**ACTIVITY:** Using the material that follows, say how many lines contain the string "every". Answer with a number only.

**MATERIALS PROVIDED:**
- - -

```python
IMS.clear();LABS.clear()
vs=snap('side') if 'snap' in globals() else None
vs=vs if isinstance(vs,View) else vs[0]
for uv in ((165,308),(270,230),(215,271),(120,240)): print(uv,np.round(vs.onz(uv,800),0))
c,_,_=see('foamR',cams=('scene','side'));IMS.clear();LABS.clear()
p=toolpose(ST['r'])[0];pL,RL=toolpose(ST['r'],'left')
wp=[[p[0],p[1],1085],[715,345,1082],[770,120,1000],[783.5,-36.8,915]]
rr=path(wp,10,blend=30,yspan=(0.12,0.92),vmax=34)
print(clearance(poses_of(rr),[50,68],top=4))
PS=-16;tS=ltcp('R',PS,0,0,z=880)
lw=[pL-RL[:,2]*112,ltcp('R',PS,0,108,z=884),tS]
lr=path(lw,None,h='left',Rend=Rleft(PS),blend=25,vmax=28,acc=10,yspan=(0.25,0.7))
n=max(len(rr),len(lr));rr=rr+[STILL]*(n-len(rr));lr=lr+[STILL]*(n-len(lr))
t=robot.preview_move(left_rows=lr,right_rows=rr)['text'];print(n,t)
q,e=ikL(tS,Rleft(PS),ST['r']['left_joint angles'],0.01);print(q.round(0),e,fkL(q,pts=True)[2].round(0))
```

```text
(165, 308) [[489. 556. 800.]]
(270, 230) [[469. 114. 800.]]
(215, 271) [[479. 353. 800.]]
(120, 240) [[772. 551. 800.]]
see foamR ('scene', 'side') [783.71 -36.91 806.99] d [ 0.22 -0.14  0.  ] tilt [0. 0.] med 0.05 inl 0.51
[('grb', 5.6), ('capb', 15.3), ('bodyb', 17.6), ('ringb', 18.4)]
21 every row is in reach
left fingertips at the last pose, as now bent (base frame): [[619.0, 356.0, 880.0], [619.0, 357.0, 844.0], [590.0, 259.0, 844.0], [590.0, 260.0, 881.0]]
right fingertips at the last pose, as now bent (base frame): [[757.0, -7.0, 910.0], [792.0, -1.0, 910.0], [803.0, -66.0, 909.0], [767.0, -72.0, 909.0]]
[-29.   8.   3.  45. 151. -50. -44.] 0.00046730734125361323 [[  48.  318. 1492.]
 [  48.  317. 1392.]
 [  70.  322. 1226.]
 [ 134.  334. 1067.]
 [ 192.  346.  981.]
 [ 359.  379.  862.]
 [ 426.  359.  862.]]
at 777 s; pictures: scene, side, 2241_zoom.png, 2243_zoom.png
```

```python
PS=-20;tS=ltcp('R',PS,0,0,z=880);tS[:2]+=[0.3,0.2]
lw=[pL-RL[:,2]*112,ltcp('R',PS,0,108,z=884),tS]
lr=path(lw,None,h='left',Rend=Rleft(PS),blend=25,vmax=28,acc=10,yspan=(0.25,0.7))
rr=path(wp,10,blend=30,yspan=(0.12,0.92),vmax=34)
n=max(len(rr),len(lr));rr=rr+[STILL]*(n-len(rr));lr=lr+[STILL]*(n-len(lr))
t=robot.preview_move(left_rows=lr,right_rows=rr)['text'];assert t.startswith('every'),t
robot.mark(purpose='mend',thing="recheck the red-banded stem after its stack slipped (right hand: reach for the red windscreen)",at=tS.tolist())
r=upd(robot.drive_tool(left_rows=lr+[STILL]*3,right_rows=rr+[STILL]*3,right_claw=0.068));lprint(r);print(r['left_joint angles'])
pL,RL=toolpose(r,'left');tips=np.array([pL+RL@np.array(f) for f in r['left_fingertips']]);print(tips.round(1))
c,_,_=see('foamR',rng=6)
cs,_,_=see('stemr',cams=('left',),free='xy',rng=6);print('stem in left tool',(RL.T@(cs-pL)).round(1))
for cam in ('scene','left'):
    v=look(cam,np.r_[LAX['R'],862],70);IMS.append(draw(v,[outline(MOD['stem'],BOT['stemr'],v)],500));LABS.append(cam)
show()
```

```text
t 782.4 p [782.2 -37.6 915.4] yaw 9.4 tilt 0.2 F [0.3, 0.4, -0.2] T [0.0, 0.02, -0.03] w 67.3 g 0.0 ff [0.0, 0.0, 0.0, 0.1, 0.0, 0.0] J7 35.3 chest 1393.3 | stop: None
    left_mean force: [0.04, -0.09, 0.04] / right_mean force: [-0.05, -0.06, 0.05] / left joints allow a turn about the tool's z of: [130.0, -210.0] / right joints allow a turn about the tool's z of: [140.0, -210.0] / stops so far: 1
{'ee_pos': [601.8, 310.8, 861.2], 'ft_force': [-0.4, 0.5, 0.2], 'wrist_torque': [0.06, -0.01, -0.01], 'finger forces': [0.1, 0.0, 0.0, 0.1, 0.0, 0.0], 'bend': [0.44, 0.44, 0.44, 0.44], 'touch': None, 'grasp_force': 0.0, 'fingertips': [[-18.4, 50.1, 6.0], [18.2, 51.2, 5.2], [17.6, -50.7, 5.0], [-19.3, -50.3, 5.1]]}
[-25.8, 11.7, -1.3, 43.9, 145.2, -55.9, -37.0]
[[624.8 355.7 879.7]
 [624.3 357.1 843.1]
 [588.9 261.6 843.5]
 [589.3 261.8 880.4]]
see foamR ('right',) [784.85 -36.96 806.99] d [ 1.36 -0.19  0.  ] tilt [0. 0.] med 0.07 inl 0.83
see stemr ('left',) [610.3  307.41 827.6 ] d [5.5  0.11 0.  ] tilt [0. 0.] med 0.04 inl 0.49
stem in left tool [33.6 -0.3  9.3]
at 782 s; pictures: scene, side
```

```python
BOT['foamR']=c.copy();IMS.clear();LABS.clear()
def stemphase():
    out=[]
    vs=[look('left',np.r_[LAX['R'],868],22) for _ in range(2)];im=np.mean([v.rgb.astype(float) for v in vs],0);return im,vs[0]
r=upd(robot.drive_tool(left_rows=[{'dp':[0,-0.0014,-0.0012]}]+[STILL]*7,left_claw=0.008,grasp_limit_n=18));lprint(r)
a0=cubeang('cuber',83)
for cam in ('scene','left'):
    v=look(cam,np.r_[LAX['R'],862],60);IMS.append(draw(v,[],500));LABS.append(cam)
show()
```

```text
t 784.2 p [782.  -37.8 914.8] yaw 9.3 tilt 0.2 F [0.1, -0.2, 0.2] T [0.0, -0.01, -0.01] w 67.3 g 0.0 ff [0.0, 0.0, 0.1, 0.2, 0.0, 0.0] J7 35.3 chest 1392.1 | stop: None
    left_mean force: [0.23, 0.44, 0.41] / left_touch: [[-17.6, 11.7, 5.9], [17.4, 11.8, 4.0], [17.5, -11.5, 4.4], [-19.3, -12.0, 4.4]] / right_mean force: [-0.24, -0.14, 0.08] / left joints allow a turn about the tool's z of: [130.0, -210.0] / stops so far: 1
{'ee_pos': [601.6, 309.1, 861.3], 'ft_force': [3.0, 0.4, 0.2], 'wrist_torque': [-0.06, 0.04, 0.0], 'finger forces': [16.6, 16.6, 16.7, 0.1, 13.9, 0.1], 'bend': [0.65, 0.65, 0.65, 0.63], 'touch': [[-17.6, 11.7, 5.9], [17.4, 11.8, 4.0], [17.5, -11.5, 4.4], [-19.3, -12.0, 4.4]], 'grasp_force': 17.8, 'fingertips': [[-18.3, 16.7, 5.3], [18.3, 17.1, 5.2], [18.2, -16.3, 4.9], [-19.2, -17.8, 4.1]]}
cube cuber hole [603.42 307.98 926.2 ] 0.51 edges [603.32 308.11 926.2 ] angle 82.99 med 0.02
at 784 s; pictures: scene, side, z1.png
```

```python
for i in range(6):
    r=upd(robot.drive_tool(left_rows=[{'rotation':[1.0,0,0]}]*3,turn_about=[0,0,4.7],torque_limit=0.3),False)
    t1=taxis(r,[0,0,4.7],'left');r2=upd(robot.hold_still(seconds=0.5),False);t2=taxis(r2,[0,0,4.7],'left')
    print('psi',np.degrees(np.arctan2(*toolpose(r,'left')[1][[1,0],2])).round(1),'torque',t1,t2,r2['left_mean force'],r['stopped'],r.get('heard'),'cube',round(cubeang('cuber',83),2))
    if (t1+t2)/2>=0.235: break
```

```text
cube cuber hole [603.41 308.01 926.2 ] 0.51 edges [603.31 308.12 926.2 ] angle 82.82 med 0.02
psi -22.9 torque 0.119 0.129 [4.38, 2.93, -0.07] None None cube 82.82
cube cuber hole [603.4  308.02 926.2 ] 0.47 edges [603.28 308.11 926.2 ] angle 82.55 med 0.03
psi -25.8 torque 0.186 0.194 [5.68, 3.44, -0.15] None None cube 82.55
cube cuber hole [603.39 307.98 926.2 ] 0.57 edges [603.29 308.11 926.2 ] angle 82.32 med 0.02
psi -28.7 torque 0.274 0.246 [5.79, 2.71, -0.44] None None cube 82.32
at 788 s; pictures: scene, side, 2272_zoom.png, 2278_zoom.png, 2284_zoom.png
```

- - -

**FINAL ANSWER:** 2